The project will prevent a loss of 26 million tons per year

The project, managed by the University of Health Sciences with the support of the Ministry of Agriculture, is planned to be completed within 2 years. A new chemical-free product, used as a disinfectant for hands and skin, will be tested for use in agriculture, so that fresh fruits and vegetables can be transported from the field to the shelves in rotten, spoiled or unsuitable condition. Once the project is completed, there will be no need to use chemicals used to kill the harmful effects of pesticides called bacteria, viruses and insects. Thus, the shelf life of fresh fruits and vegetables will be prevented from decay, and about 26 million tons of loss per year will be prevented.
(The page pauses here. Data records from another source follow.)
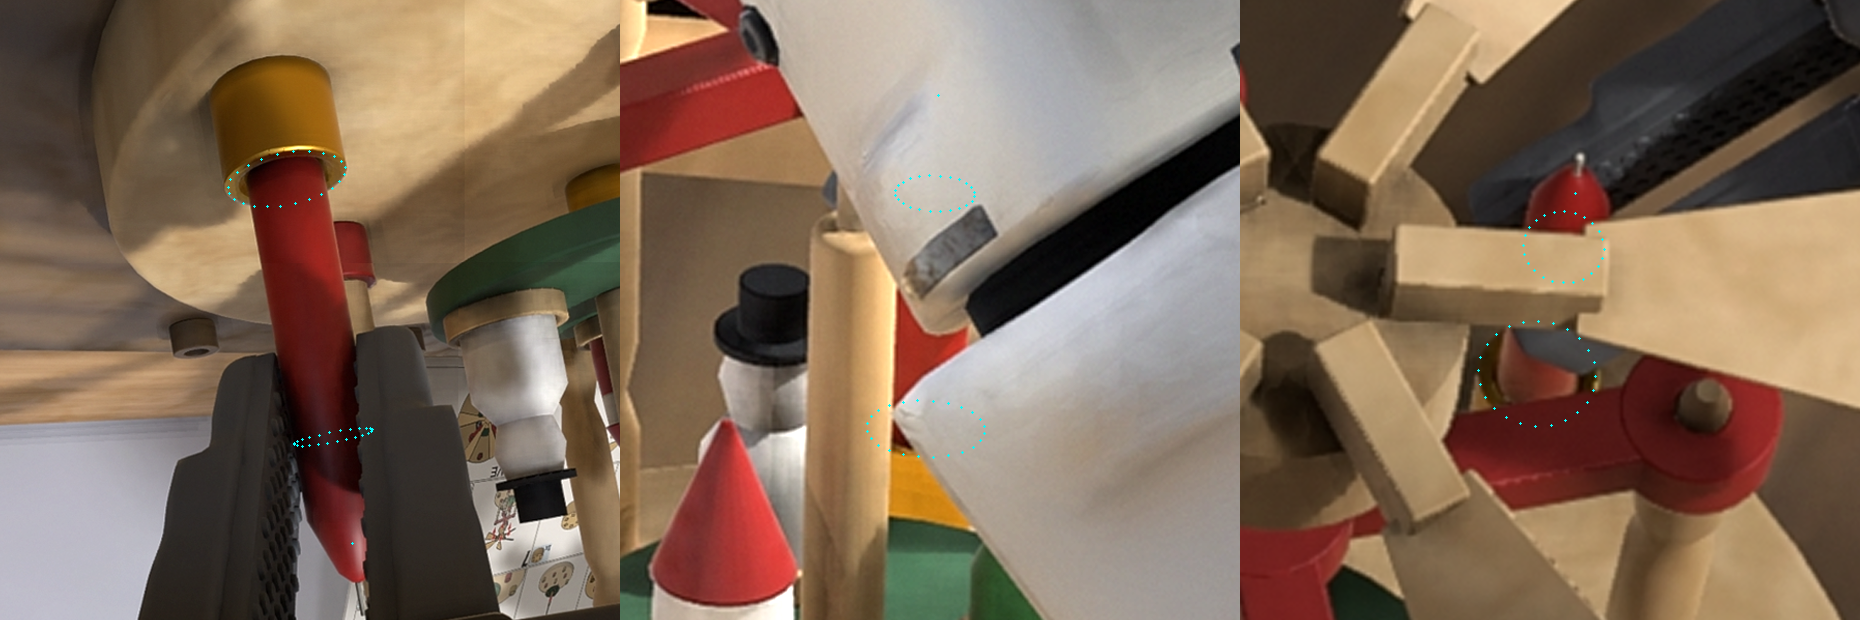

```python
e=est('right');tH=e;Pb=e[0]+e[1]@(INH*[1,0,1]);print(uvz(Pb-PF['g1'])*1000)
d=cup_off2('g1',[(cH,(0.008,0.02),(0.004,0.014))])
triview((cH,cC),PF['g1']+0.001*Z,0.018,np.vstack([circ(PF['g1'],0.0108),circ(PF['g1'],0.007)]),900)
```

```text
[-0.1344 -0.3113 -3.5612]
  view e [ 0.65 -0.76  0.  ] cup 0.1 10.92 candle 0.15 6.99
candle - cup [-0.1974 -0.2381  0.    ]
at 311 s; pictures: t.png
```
The disinfectant in hand will be used in agriculture

This important project will bring a new lease of life to Turkish agriculture in collaboration with Maltep University, Food Safety Association, Adana Biological Control Research Institute, Alata Horticultural Research Institute, the largest chain market group in Turkey and fruit juice companies. The project will examine the large-scale use of ‘hypochlorous acid’ in agriculture, which is widely used as a disinfectant during epidemics and is preferred because it does not harm human health.

Hypochlorous acid obtained by electrolysis of salt water will be applied by spraying or dipping method on fresh fruits and vegetables in the field or greenhouse. Thus, from harvesting to consumption, efforts will be made to prevent agricultural products from rotting for many reasons like mold, dirt, dust and fungi. The advantages of the method will be measured in the situation in Turkey, and the data obtained will be used to popularize the use of hypochlorous acid in good agricultural practice. The same approach

It is widely used in agriculture in some countries like Netherlands, Russia, Japan. The product is preferred by the world as it does not contain chemical wastes in fruits and vegetables.

Project Coordinator, University of Health Sciences (SBU) Rector Prof. Dr. Cevdet Erdöl and Dr. SBU Hamidiye, Department of Biotechnology, Institute of Health Sciences. Özge Dinç explained the project to DHA.

“50% of fruits and vegetables are wasted on the streets”

SBU Rector Prof. Dr. Cevdet Erdöl stressed that according to the United Nations, about 1 billion people in the world have difficulty accessing food and 35,000 people die of starvation and drew attention to the vital importance of food security. Professor Dr. Erdoোলan said, “In addition, in our country, about 26 million tons of food is wasted, decomposed, damaged and discarded until it reaches the end consumer. In the chain market, especially fruits and vegetables before it reaches about 10 percent of consumers. About 50 percent of fresh fruits and vegetables are lost to the adventurous consumer from the beginning. A project led by our university was launched to prolong the life of fresh vegetables and fruit shelves, protecting them from decay and discarded. The most important output of this project. , Which will last for 2 years, this means we will probably be able to save most millions of tons of it from being thrown away. This will probably stop the price of fruits. It is not a substance that harms people or living things. It will allow adventurers to transport them in a healthy way. “

To prevent ‘export rejection’ due to chemical residues

SBU Hamidiye Institute of Health Sciences, Lecturer in the Department of Biotechnology. Çzge Dinç states that hypochlorous acid, which was used to disinfect hands and skin during the epidemic, was classified as safe for food contact by the US Food and Drug Administration (FDA). Dinç said: “After the collection of fresh fruits and vegetables in our country and around the world, various protective chemicals are used. The products come back. Hypochlorous acid is working. In this sense, it is very convenient without leaving harmful residues and providing a high level of microbial protection.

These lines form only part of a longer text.